Табунщики, испугавшись хозяйского окрика, остановили лошадей, погнали назад, на толоку. Серые фигурки людей в открытой нахмурившейся степи перед надвигающейся грозой выглядели особенно жалкими и маленькими.
Мать осуждающе покачала головой:
— Ох, Иван Фотиевич, какой же он губитель — ни людей, ни скотину не жалеет.
— Мам, а куда денутся пастухи? — спросил я. — А если в них стрела ударит?
— Да вот так и будут мокнуть под дождем. Подневольные они, сынок.
«Подневольный» — сколько раз я слышал на хуторе это слово! Подневольными были работники и пастухи у тавричан, подневольными были отец и мать у Адабашева. Так и повелось в степи с незапамятных времен, и отец и мать произносили это слово с грустной покорностью.
И только однажды я услыхал, как пастух Дёмка, сплюнув, сказал:
— Вот куркули трекляти.

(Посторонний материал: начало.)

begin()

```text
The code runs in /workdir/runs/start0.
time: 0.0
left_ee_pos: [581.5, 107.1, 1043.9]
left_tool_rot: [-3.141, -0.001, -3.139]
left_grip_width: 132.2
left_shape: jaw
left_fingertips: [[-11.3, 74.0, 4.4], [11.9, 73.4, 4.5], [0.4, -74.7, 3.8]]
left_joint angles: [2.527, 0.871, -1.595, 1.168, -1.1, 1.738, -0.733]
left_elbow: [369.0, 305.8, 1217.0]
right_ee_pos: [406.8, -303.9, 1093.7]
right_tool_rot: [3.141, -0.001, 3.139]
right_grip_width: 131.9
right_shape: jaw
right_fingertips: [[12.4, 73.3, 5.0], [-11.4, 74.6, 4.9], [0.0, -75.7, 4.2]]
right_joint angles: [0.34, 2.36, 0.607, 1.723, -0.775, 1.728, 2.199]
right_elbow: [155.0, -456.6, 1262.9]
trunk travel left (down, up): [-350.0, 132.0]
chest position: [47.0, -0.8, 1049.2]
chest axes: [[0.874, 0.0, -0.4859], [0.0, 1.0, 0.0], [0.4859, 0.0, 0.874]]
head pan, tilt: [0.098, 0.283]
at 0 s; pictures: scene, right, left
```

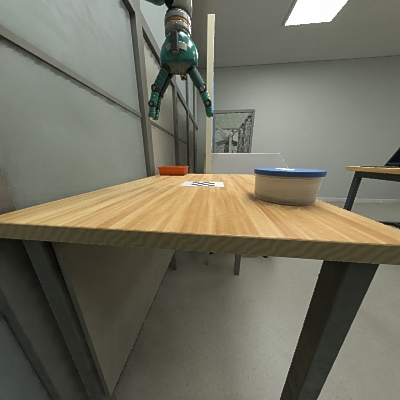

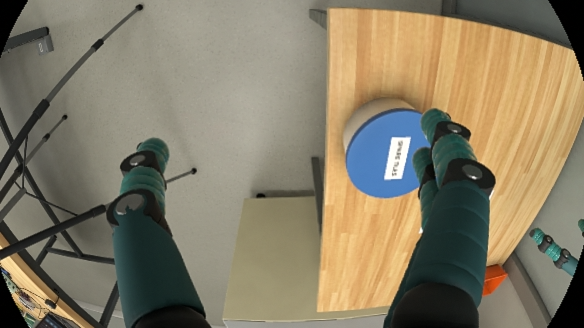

Гоняю телят уже другий год, а ни один хозяин чоботы мини не купе. Ух, и жадюги!
Наблюдая, как табунщики в рваных штанах, хлопая арапниками, бегали по толоке, отгоняя от хутора лошадей, я почему-то вспомнил эти злые слова Дёмки.

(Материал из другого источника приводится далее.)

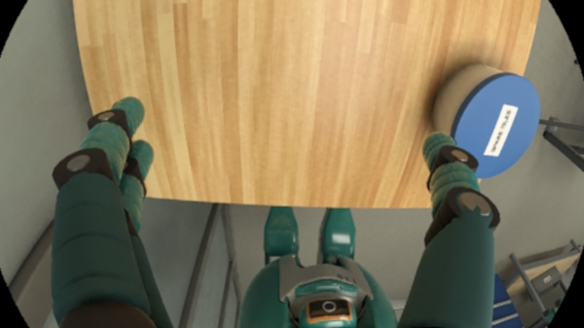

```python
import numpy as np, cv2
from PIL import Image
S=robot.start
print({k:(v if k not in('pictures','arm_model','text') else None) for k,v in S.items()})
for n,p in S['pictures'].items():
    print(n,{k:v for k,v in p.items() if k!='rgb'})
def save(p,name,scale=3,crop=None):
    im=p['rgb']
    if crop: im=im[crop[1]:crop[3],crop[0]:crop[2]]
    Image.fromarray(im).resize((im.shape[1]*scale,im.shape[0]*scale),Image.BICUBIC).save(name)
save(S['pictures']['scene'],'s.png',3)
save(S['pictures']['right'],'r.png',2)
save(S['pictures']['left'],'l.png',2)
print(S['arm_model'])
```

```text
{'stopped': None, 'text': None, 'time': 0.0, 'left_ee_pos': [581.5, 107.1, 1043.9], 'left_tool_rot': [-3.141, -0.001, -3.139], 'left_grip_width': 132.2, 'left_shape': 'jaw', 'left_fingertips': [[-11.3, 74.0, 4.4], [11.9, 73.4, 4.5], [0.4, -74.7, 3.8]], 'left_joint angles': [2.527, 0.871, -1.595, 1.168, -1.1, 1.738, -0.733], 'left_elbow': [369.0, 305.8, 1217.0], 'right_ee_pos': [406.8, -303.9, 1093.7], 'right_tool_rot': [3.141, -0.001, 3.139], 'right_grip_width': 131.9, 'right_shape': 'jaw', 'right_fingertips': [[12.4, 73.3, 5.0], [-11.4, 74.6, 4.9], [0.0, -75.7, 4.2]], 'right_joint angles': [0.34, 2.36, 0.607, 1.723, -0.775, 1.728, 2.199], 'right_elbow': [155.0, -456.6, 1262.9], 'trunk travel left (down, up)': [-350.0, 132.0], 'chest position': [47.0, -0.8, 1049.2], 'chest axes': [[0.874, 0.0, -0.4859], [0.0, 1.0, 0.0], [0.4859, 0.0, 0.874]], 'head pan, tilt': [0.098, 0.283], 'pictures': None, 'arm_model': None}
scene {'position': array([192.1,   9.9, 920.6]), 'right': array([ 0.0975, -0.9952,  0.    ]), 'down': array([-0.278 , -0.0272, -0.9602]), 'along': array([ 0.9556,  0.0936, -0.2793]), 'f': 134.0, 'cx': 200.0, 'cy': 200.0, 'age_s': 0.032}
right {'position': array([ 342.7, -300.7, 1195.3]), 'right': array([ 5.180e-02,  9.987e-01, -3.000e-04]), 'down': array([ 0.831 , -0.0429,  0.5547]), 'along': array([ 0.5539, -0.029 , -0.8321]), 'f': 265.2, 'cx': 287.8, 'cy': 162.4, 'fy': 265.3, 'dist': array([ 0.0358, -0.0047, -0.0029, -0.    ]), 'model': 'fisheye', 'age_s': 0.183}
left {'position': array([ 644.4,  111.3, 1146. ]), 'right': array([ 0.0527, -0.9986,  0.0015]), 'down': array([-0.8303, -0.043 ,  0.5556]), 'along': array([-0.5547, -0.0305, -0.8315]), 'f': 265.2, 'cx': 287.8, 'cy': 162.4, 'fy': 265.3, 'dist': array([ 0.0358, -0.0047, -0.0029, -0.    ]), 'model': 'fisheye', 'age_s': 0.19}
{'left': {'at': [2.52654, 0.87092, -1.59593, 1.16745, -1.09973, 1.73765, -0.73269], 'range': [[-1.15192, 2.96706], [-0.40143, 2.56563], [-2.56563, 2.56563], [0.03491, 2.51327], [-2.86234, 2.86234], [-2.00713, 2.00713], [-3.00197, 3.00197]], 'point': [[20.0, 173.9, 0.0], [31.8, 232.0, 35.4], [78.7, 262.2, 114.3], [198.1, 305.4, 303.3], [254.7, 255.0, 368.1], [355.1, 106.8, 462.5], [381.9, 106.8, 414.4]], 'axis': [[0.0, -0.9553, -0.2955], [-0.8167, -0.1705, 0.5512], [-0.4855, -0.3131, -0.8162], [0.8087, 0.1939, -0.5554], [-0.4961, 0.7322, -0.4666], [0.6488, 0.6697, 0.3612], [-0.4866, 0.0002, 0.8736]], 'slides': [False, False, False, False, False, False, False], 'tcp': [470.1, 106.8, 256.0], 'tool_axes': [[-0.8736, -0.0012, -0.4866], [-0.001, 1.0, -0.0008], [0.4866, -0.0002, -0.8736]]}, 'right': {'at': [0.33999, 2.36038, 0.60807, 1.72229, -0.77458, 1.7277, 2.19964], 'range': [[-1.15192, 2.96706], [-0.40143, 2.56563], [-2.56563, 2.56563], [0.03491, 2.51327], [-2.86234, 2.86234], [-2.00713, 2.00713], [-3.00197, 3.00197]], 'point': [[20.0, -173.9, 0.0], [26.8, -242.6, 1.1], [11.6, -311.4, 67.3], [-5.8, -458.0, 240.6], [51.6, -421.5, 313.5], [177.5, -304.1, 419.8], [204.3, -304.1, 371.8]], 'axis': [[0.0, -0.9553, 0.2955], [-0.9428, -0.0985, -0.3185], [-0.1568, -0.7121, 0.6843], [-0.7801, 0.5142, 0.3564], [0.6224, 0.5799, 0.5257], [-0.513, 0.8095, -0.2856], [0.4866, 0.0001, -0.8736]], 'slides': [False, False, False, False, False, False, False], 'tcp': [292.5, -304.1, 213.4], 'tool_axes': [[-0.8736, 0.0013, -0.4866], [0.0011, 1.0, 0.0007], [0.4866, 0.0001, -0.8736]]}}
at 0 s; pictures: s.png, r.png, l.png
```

Вдруг послышался нарастающий шум, похожий на шум вихря. Я обернулся: вал ливня уже захватил тавричанские дворы и катился прямо на наш дом и пасеку. Было видно, как струи дождя — миллиарды крупных капель — обрушивались на еще сухое пыльное пространство, секли его, словно бесчисленные кнуты, так, что внизу поднимался мельчайший водяной туман.

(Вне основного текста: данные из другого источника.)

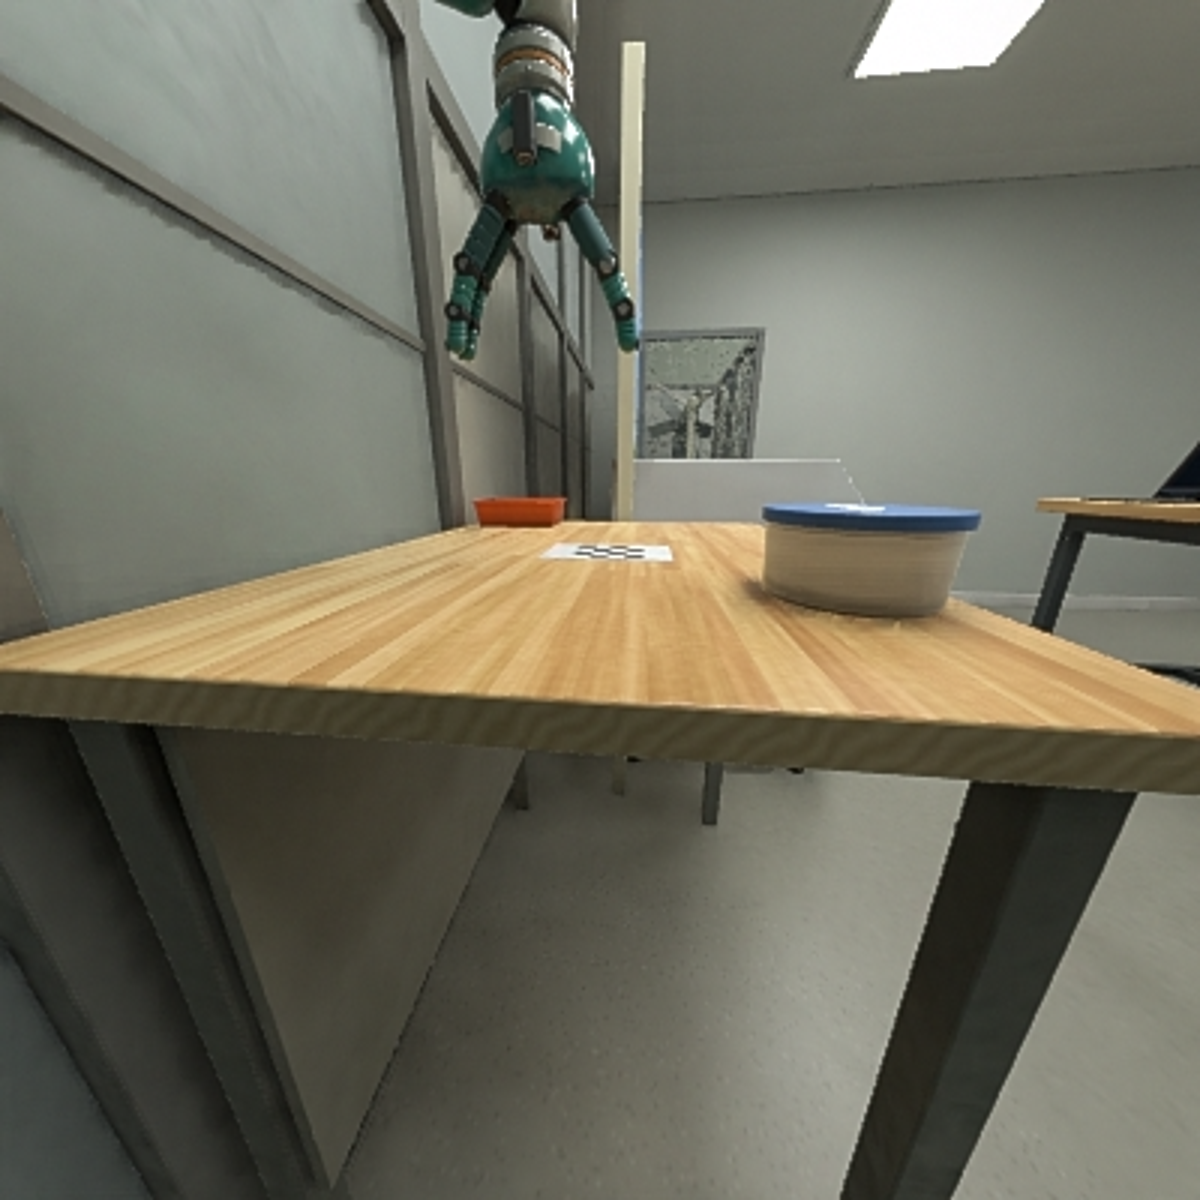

Мать схватила меня за руку, и мы побежали в дом. И едва успели вскочить на веранду, как ливень налетел, точно табун бешеных коней, загремел по железной крыше, заплясал, рассыпался гулко звенящими брызгами.
Мы вбежали в переднюю, где было совсем темно. Я подошел к окну и стал смотреть в палисадник, но уже ничего не видел за непроницаемо-серой стеной дождя. Она заслонила весь остальной мир. Я почему-то не думал об отце, возможно, застигнутом в степи ливнем, а все время представлял себе жалких, согнувшихся под дождем табунщиков. Вот они сидят где-нибудь в траве, сжавшись и натянув на головы холщовые рубахи, а дождь хлещет по ним, и некуда убежать от него. Нельзя оставить табун: хозяин не велел, этот добродушно-веселый, всегда улыбающийся во всю красную рожу Иван Фотиевич…
В какое-то мгновение мне показалось: вся просторная прихожая вспыхнула необыкновенно синим огнем. Я невольно отпрыгнул от окна. Потолок над нами словно треснул, раскололся вместе о железной крышей, и весь дом как-будто провалился в бездну. Я схватился за юбку матери.